Ain't Gettin' Any Older: The bizarre triumph of youth - recent spate of youth-oriented movies reflects a culture that refuses to grow up - Critical Essay

National Review, Nov 8, 1999 by James Bowman

Mr. Bowman is American editor of the (London) Times Literary Supplement, and film critic of The American Spectator.

That America invented both the teenager and youth culture is not new information, but it is conveniently documented by Thomas Hine in his new book, The Rise and Fall of the American Teenager. Hine shows that the American teen was a product of the Depression, when, for the first time, partly as a result of laws reserving jobs for heads of families, high school became an all-but-universal experience. But if the first teenagers were to some extent the product of national poverty, those of today are the product of national wealth, which in the latter part of the century has become so great that young adults expect to prolong the teen experience into their thirties and beyond.
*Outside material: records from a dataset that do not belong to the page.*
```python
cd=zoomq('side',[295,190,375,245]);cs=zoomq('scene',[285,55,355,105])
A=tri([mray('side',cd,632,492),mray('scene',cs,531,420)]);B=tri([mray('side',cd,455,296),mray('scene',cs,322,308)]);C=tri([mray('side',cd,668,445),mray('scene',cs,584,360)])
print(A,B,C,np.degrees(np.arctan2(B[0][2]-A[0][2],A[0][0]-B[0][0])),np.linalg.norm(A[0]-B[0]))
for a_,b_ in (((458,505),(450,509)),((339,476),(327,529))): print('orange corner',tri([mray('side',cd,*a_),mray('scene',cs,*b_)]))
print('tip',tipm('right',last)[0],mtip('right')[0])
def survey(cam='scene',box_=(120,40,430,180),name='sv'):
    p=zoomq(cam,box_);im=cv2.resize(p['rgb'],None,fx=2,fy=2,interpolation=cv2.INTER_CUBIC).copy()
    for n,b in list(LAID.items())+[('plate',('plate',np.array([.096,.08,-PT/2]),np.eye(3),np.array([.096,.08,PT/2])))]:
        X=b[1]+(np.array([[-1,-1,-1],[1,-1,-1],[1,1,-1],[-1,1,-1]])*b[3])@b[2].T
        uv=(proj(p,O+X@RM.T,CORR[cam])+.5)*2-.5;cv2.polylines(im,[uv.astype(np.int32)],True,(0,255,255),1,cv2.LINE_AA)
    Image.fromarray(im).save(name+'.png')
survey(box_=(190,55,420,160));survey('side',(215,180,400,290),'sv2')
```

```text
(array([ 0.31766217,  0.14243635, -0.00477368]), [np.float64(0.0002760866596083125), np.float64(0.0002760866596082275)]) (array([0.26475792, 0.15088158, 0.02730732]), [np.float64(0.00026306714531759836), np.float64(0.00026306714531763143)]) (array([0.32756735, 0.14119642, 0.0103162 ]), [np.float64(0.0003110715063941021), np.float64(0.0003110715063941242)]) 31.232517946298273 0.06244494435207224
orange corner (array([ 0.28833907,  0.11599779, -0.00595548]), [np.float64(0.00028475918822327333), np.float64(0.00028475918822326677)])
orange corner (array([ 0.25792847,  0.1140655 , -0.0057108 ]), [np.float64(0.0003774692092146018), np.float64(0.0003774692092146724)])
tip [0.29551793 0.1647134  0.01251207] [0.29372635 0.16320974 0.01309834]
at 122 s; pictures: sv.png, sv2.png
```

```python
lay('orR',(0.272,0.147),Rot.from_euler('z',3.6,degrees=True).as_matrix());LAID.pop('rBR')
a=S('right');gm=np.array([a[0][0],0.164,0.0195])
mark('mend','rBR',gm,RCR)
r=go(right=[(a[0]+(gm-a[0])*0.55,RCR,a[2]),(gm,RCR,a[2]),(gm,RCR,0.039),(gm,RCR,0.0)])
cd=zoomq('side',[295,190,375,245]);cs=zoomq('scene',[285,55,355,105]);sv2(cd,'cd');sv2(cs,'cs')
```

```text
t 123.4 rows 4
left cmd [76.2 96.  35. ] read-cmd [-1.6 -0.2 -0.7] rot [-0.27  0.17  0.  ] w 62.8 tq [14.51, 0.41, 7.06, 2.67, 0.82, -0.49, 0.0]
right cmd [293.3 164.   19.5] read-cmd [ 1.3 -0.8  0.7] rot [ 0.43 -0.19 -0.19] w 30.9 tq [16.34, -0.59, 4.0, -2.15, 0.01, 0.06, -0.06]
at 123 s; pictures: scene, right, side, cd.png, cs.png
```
In fact, as Robert Samuelson has pointed out, "our culture is quietly erasing the idea of age. All ages are blurring with all other ages. Children shall become grown up as soon as possible. Young adults shall remain children as long as possible." Newsweek asks about the "Tweens"-kids between 8 and 14-"Are they growing up too fast?" Of course. But where "growing up fast" once meant going to work and assuming adult responsibilities in the teenage years, now it means acquiring a facile sophistication about the adult world-especially sexual matters-while holding on to a child's economic dependency and emotional immaturity for longer than ever.

One result is that what used to be known, often pejoratively, as "the youth culture" has become the culture of an increasingly larger segment of the population. In fact, it is in the process of becoming culture tout court. This is particularly noticeable to anyone who sees, as I do, a lot of first-run movies, all but a few of which seem to be made to suit the tastes and sensibilities of 13-year-olds. This is only to be expected. The demographic profile of those who pay full price to see first-run movies (often more than once) is skewed towards those who are old enough to want to meet friends, including those of the opposite sex, at places away from home, but who are not old enough (or rich enough) to go to restaurants, bars, and clubs. Grownups tend to think it's not worth the trouble just to go out to a movie. They prefer to wait until it comes out on video.

You might think that soon they would be finding, if they haven't already, that there isn't even anything to rent. Their taking themselves out of the market for first-run films must produce a vicious marketing circle, guaranteeing that the entertainment industry will cater even more to kids, which will make their parents even less likely to want to go to the movies. Yet it also seems to be the case that adult tastes are undergoing a process of juvenescence. When the boy-man Adam Sandler has had two monster hits in the last year (The Waterboy and Big Daddy), both of them holding up for admiration the star's trademark case of arrested development, you know that something essential but not very complimentary is being said about our culture. And on television, we have shows like Seinfeld and Friends-now joined by Oh Grow Up and others-that celebrate the long twilight of adolescence, lingering like the midnight sun into middle age; we also have a plethora of frank celebrations of the teenage sensibility, such as Dawson's Creek; Sabrina, the Teenage Witch; Freaks and Geeks; Popular; and Manchester Prep, to name only a few.

As a result, we have by now become so accustomed to the bias toward youth of popular entertainment that we have almost forgotten what grown-up movies look like. Or so I conclude from the outpouring of critical praise that has greeted American Beauty. Written by Alan Ball and directed by Sam Mendes, this is a movie that has been widely praised for its seriousness and intelligence, but that is saturated with the peculiar ethos and aesthetics of the youth culture-not only in its enthusiastic embrace of sex, drugs, and rock 'n' roll as a tonic for the over-forties, but also in its easy self-righteousness, its programmatic romanticism, its pose of perpetual disillusion and psychic scarring, and, above all, its huge appetite for self-pity.

Kevin Spacey plays Lester Burnham, a middle-aged man who has a job he hates and a wife and daughter who, apparently, hate him. He no longer enjoys a real marriage with his wife and is hardly spoken to by his daughter, who becomes even more hostile when she sees that he is attracted to her best friend and fellow high-school cheerleader. There is more than a hint here of Death in Venice, particularly as we are told from the beginning by no less an authority than Lester himself that he is going to die soon. The young blonde cheerleader, whom he imagines in a bath of crimson rose petals, becomes the image of life and liveliness that he is soon to leave behind-once, that is, he has quit his job, gone to work in a fast-food joint, bought a late-1960s-vintage muscle car, and taken up weightlifting, pop music, and pot-smoking again.